The industry was not as enthusiastic about the vote. Luigi Gambardella, chairman of ETNO, he association of the main telecoms operators in Europe, said: “Today’s vote risks derailing the original objectives of the Connected Continent Regulation, namely a strong European digital industry igniting growth and jobs creation. If the restrictive changes to the Open Internet provisions are confirmed in the final text, the access of European citizens and businesses to innovative and high-quality services will be negatively affected. This would turn into a dangerous situation, in which the European digital economy will suffer and EU businesses will be put in a difficult competitive situation with respect to other regions of the world”.

The provisions adopted by the Parliament "would further compromise investment and hinder innovation, limiting the availability of customised services differentiated on the basis of quality and price, and introducing additional restrictions on essential traffic management," reads a press release from GSMA, the association of Europe's main mobile telephone operators.

“For mobile to fulfil this potential, network operators must be able to develop services that meet the needs of consumers and charge different prices for differentiated products.
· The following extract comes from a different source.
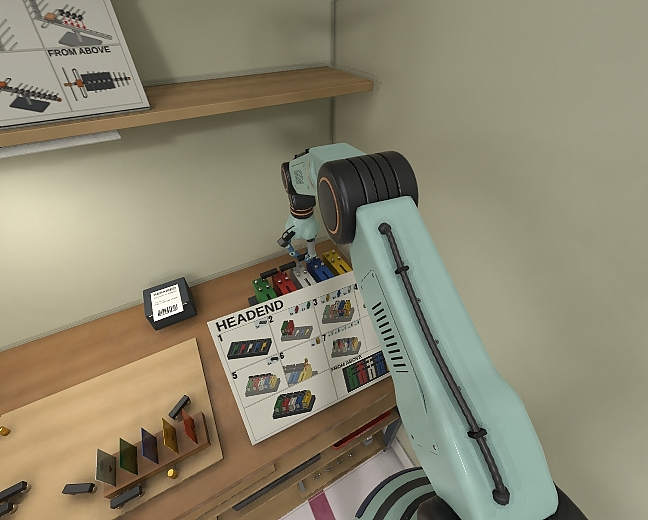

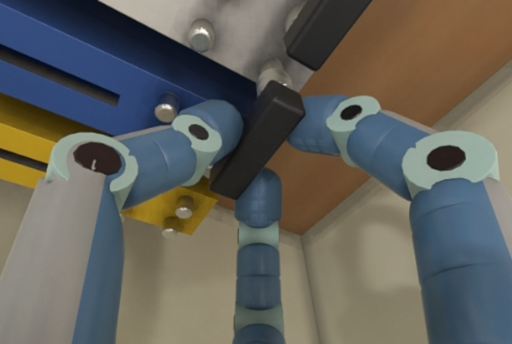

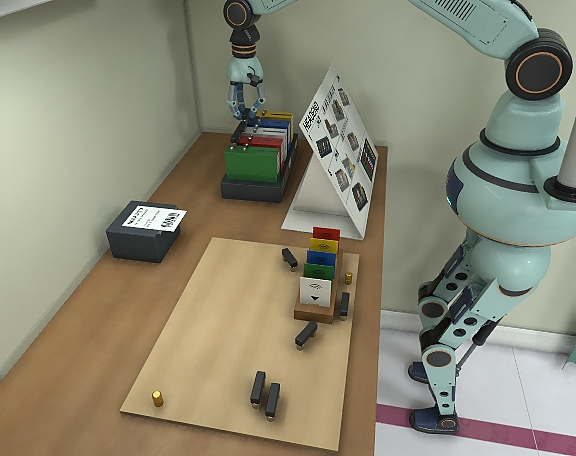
This is also a key driver for the high network investment needed to meet Europe’s connectivity challenge and underpin growth,” added Anne Bouverot, GSMA Director General.

Opposite was the view of consumers associations. Guillermo Beltra, digital team policy officer at BEUC, the main consumers group in the EU said: “Net neutrality is as close as it gets to being the issue of our times for the internet. We are reassured to see MEPs say equitable internet provision must be realised."

"It is in no-one’s interest to see overt control of internet traffic speeds and access pass too far into the hands of Europe’s handful of network operators. Net Neutrality is the buffer against such a scenario. It’s also a bulwark against a future ‘two-tier’ internet of consumers paying premiums to access certain services or operators prioritising their own content while degrading the speed of competitors. Internet traffic management is like a good referee in football – it’s needed in minor emergencies and should otherwise go unnoticed,” he added.

“The European Parliament established the EU as the major global force to protect the freedom of the open internet” said Joe McNamee, Executive Director of European Digital Rights (EDRi), a group of privacy and civil rights organisations.

“The value of the Internet is its openness – the European Commission's efforts to experiment with the freedom of the internet in order to help a small number of companies is dangerous and short-sighted,” he added.

The European Commission proposed last September a wide reform of the telecoms sector intended to kick-start the underperforming European telecoms sector and incentivise investment in ultra-fast broadband networks.

Brussels proposed to create a real single market for telecoms in Europe, since the sector still operates largely on the basis of 28 national markets.

Under the Commission's plan, this should be achieved by ending roaming surcharges for mobile services abroad, better coordinating radio spectrum allocation, protecting the neutrality of the Internet (although granting higher discretionary power to Internet service providers) and raising consumer protection.